Even if we lived through tomorrow night, I’d always look like me, even if I put on another costume. Besides, people didn’t dedicate their souls to each other after only one life. A dedication of souls was supposed to be forever.
“I’ve decided,” I whispered into the dimness. The sonata’s final notes faded and another piece began, all warm lute strings and a clarinet.
“What’s that?” His voice was heat, and his breath traced over the curves of my cheek. I never wanted to move.
“Everyone is terrified of the unknown. What happens after? Where do you go? What do you do?”
He gave a slight nod.
“I’ve decided what I think happens. Everyone is so busy being afraid, no one considers that what happens next might be good, too. Different. But not bad. Not something to be afraid of.”
Sam kissed my cheek. “That sounds very wise.”
“I don’t want to be afraid of something that’s inevitable. I don’t want to go rushing toward it, because there are so many things I want to experience in life, but being terrified of something natural like that seems like a waste of energy.”

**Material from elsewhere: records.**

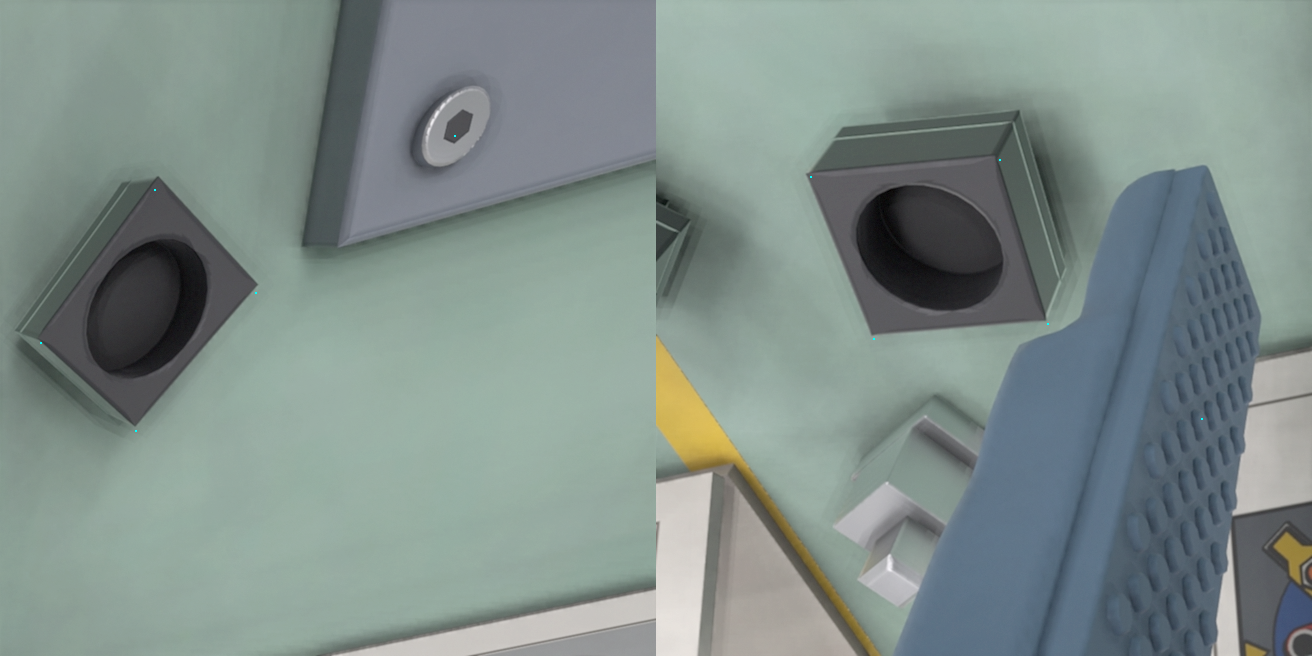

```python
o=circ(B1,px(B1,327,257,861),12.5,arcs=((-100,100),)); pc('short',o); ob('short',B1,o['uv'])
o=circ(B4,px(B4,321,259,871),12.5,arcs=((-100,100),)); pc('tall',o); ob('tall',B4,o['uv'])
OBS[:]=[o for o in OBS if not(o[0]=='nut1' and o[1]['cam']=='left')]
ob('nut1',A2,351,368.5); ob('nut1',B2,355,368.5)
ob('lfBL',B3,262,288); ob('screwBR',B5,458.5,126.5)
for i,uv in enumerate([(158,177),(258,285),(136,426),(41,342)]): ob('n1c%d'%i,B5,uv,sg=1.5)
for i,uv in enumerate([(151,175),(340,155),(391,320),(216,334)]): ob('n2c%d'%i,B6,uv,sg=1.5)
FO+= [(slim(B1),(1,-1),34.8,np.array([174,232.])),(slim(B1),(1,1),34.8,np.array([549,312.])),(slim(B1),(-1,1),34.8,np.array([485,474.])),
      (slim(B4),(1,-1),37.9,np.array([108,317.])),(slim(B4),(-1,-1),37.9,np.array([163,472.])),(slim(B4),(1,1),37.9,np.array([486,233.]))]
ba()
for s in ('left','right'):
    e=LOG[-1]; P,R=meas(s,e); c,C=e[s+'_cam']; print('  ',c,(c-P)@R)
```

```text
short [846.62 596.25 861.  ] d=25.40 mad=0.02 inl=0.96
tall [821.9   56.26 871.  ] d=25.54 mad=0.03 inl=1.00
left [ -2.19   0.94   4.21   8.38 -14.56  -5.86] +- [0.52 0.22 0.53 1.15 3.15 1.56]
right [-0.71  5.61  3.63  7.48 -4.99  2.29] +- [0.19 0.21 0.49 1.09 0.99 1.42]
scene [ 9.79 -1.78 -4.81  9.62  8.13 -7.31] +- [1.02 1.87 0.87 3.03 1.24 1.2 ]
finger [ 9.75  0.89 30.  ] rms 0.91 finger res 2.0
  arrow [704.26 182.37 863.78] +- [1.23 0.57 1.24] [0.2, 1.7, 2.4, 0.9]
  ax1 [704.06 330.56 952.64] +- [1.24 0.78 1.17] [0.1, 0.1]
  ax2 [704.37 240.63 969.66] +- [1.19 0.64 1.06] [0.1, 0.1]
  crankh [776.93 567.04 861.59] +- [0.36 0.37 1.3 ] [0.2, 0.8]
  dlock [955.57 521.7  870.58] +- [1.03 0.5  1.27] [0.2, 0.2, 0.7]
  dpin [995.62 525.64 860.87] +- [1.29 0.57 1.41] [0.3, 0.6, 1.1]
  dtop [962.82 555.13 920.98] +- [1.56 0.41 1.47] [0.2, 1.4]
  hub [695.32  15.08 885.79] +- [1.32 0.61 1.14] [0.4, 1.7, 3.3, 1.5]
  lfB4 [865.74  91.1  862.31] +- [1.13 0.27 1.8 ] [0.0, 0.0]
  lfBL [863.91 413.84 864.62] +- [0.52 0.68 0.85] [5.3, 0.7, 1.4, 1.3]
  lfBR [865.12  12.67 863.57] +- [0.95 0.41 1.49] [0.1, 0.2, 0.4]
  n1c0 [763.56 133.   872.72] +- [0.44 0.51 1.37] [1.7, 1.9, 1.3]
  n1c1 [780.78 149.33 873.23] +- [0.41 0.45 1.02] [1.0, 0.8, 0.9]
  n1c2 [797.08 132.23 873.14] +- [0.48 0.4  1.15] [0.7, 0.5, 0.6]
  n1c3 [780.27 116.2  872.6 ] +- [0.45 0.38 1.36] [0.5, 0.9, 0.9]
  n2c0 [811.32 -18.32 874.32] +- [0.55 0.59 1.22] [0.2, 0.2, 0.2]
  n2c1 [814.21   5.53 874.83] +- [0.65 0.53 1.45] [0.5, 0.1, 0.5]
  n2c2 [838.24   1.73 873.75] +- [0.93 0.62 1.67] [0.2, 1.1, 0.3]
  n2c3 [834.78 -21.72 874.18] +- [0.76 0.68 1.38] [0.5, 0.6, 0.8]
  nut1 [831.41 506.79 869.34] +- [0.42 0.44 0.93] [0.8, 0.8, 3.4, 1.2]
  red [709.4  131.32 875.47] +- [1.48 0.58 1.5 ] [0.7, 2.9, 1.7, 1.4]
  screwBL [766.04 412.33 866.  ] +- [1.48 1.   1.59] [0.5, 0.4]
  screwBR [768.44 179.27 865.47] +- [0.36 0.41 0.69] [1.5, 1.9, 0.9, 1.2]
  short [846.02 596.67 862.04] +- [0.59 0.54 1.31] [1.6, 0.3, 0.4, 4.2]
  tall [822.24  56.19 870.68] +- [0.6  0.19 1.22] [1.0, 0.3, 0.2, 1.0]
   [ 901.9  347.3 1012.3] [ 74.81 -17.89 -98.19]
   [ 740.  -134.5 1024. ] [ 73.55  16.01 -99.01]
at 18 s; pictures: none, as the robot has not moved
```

“The pain that often accompanies death isn’t very pleasant.” He kept his voice low, thoughtful. “And pain often is a good reason to fear something. Fear is natural, too. It’s what keeps us alive, sometimes.”
I nodded. “I don’t mean about not being afraid of everything that goes along with death. I’m still for avoiding it. I want to
live
. But as a whole thing. What happens next. What
really
happens next—rather than reincarnation bought with another’s soul—doesn’t have to be scary. I choose to believe it’s another good thing. Like life. Another beginning. Only different.”
“You have a beautiful way of thinking,” he murmured, voice as sweet as the duet playing on the SED. He caressed my face, my throat, my shoulders, my arms. Everything melted under his touch, and the soft way he kissed me.
When I climbed onto his lap, our chests pressed together, his kisses grew deeper and more passionate. His palms were hard against my spine, pulling me closer as he kissed my neck and shoulders and collarbone. He tugged my shirt askew and caressed the bare skin of my shoulder.
“I love you.” His words pooled in the hollow of my throat. “I want to tell you a thousand times how much I love you.”
I ran my fingers through his hair and turned his face up, leaned his head back, and kissed him. Soft black strands fell between my fingers, and his hands were up my shirt, palms flat on my back. My ribs. My waist.
My skin burned with our heat. I was melting into him.
Footsteps thundered through the mill, and light spilled across the storage room.
“Ana! Sam!” Sarit’s voice was high and wild. Then she squeaked. “Oh. Oh no, I’m so sorry. I forgot. I can go away.”
I scrambled off of Sam’s lap, smoothing my clothes as my face ached with a blush. Sam pulled his knees to his chest and shifted uncomfortably.
“Oh, you guys.” Sarit covered her face. “I’m
so
sorry. I can’t believe I—Yeah. I’m going away.”
“It’s fine,” Sam said, his tone clear that this was
not
fine. His clothes were crooked and his skin flushed. “Just tell us what’s going on.”
Sarit bit her lip, glancing between us.
“There are so many things I could say right now.” Stef appeared behind Sarit, wearing an expression of awkward amusement. “I hope you both understand what a great effort it is for me to withhold comments.”